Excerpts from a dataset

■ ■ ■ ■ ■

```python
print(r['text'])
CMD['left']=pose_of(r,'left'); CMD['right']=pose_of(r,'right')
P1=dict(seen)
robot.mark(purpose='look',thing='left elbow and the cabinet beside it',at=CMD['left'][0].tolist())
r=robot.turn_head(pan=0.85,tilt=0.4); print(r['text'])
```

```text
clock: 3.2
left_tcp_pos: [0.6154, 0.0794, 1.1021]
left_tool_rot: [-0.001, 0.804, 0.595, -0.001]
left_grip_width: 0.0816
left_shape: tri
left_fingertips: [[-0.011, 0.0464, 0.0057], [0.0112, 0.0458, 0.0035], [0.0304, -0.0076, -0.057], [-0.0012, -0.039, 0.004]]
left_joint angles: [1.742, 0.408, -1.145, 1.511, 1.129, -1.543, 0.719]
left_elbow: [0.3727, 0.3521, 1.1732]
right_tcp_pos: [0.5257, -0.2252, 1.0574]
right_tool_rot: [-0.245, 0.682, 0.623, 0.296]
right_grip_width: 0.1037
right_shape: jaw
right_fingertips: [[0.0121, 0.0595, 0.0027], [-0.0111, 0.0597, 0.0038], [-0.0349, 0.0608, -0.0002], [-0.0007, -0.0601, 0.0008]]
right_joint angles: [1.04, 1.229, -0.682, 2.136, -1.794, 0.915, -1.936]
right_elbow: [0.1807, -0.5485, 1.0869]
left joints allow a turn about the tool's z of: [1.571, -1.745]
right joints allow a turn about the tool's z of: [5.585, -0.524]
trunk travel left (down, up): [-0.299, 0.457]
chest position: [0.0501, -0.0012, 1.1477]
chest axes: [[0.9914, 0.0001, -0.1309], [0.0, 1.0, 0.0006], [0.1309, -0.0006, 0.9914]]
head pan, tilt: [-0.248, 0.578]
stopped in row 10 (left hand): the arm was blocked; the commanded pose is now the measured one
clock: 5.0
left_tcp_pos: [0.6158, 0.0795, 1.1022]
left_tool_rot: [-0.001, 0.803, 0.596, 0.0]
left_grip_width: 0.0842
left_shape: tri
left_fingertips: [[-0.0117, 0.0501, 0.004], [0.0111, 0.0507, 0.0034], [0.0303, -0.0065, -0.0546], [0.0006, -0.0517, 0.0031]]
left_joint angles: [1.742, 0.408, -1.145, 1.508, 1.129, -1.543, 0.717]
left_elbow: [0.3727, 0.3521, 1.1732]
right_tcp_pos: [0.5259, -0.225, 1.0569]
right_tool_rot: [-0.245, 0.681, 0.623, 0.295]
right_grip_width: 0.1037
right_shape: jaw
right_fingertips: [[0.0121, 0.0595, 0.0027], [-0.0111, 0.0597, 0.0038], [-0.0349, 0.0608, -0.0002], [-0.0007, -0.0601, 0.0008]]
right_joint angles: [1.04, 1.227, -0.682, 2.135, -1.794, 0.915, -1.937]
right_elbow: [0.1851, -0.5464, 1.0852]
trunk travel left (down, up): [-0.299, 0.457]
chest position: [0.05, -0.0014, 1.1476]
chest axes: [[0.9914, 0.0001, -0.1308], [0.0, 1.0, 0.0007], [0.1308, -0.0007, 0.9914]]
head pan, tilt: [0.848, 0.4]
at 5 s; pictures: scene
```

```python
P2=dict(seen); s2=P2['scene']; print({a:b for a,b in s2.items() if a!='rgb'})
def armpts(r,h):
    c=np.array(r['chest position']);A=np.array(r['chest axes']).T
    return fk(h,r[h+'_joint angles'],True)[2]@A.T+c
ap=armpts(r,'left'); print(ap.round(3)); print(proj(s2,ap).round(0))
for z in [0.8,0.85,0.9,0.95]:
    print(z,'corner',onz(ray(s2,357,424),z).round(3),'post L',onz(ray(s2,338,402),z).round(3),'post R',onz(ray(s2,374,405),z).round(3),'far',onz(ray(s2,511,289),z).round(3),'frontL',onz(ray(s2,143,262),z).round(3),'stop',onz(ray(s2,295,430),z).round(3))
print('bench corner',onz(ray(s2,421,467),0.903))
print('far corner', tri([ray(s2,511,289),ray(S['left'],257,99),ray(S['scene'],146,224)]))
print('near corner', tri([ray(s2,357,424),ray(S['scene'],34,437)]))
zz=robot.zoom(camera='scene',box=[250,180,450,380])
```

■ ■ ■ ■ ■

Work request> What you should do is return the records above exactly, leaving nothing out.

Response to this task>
```python
print(r['text'])
CMD['left']=pose_of(r,'left'); CMD['right']=pose_of(r,'right')
P1=dict(seen)
robot.mark(purpose='look',thing='left elbow and the cabinet beside it',at=CMD['left'][0].tolist())
r=robot.turn_head(pan=0.85,tilt=0.4); print(r['text'])
```

```text
clock: 3.2
left_tcp_pos: [0.6154, 0.0794, 1.1021]
left_tool_rot: [-0.001, 0.804, 0.595, -0.001]
left_grip_width: 0.0816
left_shape: tri
left_fingertips: [[-0.011, 0.0464, 0.0057], [0.0112, 0.0458, 0.0035], [0.0304, -0.0076, -0.057], [-0.0012, -0.039, 0.004]]
left_joint angles: [1.742, 0.408, -1.145, 1.511, 1.129, -1.543, 0.719]
left_elbow: [0.3727, 0.3521, 1.1732]
right_tcp_pos: [0.5257, -0.2252, 1.0574]
right_tool_rot: [-0.245, 0.682, 0.623, 0.296]
right_grip_width: 0.1037
right_shape: jaw
right_fingertips: [[0.0121, 0.0595, 0.0027], [-0.0111, 0.0597, 0.0038], [-0.0349, 0.0608, -0.0002], [-0.0007, -0.0601, 0.0008]]
right_joint angles: [1.04, 1.229, -0.682, 2.136, -1.794, 0.915, -1.936]
right_elbow: [0.1807, -0.5485, 1.0869]
left joints allow a turn about the tool's z of: [1.571, -1.745]
right joints allow a turn about the tool's z of: [5.585, -0.524]
trunk travel left (down, up): [-0.299, 0.457]
chest position: [0.0501, -0.0012, 1.1477]
chest axes: [[0.9914, 0.0001, -0.1309], [0.0, 1.0, 0.0006], [0.1309, -0.0006, 0.9914]]
head pan, tilt: [-0.248, 0.578]
stopped in row 10 (left hand): the arm was blocked; the commanded pose is now the measured one
clock: 5.0
left_tcp_pos: [0.6158, 0.0795, 1.1022]
left_tool_rot: [-0.001, 0.803, 0.596, 0.0]
left_grip_width: 0.0842
left_shape: tri
left_fingertips: [[-0.0117, 0.0501, 0.004], [0.0111, 0.0507, 0.0034], [0.0303, -0.0065, -0.0546], [0.0006, -0.0517, 0.0031]]
left_joint angles: [1.742, 0.408, -1.145, 1.508, 1.129, -1.543, 0.717]
left_elbow: [0.3727, 0.3521, 1.1732]
right_tcp_pos: [0.5259, -0.225, 1.0569]
right_tool_rot: [-0.245, 0.681, 0.623, 0.295]
right_grip_width: 0.1037
right_shape: jaw
right_fingertips: [[0.0121, 0.0595, 0.0027], [-0.0111, 0.0597, 0.0038], [-0.0349, 0.0608, -0.0002], [-0.0007, -0.0601, 0.0008]]
right_joint angles: [1.04, 1.227, -0.682, 2.135, -1.794, 0.915, -1.937]
right_elbow: [0.1851, -0.5464, 1.0852]
trunk travel left (down, up): [-0.299, 0.457]
chest position: [0.05, -0.0014, 1.1476]
chest axes: [[0.9914, 0.0001, -0.1308], [0.0, 1.0, 0.0007], [0.1308, -0.0007, 0.9914]]
head pan, tilt: [0.848, 0.4]
at 5 s; pictures: scene
```

```python
P2=dict(seen); s2=P2['scene']; print({a:b for a,b in s2.items() if a!='rgb'})
def armpts(r,h):
    c=np.array(r['chest position']);A=np.array(r['chest axes']).T
    return fk(h,r[h+'_joint angles'],True)[2]@A.T+c
ap=armpts(r,'left'); print(ap.round(3)); print(proj(s2,ap).round(0))
for z in [0.8,0.85,0.9,0.95]:
    print(z,'corner',onz(ray(s2,357,424),z).round(3),'post L',onz(ray(s2,338,402),z).round(3),'post R',onz(ray(s2,374,405),z).round(3),'far',onz(ray(s2,511,289),z).round(3),'frontL',onz(ray(s2,143,262),z).round(3),'stop',onz(ray(s2,295,430),z).round(3))
print('bench corner',onz(ray(s2,421,467),0.903))
print('far corner', tri([ray(s2,511,289),ray(S['left'],257,99),ray(S['scene'],146,224)]))
print('near corner', tri([ray(s2,357,424),ray(S['scene'],34,437)]))
zz=robot.zoom(camera='scene',box=[250,180,450,380])
```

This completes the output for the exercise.